Another perhaps clearer way of expressing hypertensives’ excess risk of mortality is by analysis of life expectation. Figure 1 gives data from the experience of 26 American insurance companies over the years 1935-1954. (Metropolitan Life Insurance Company, 1961). It shows that both men, and to a lesser extent women (with their lower overall mortality rates), suffer a significantly diminished expectation of life. In this experience a man aged 45 with a blood pressure of 150/100 Hg mm could expect to live 11½ years less than a similar man with a pressure of 120/80 Hg mm or below. This is despite the probability that the vast majority of those in the study were symptomless at the time of measurement.
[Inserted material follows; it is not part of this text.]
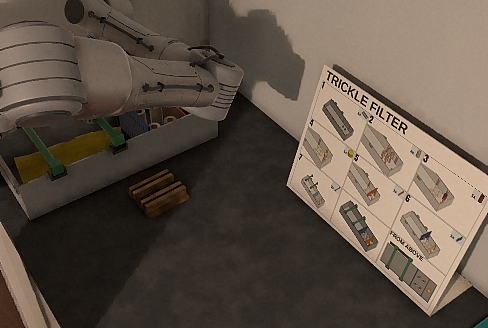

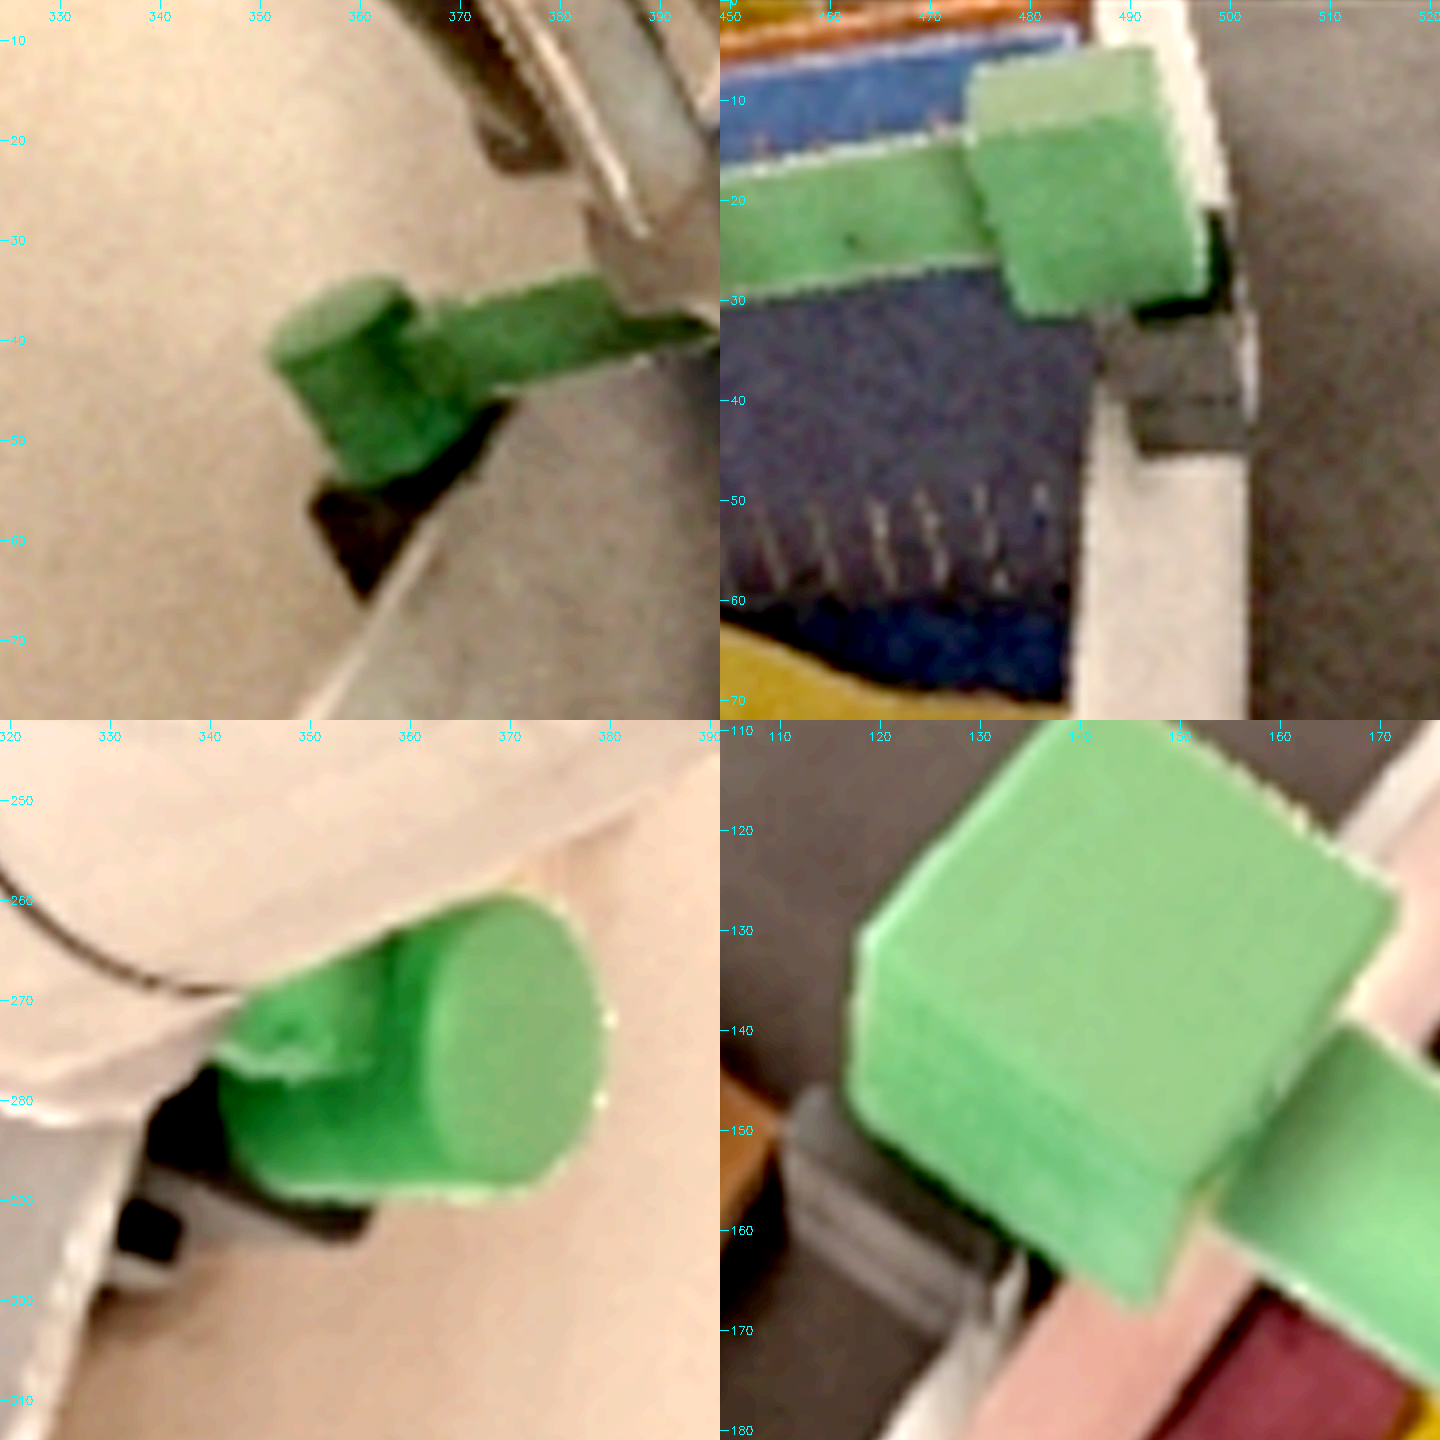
The excess mortality does not, of course, all come at the end of an otherwise ‘normal life’. The marked reduction in average life expectancy is caused by a relatively small but significant number of early deaths, mainly from heart disease and to a lesser extent from stroke. Hence it cannot be argued that mildly elevated blood pressure merely reduces a person’s expectation of prolonged retirement (which might not matter). What it does is to increase his chances of dying at a relatively early age. That is the reason why there has been recent concern about whether reducing a mildly elevated blood pressure also reduces the risk of early mortality. It is that question with which this Briefing is concerned.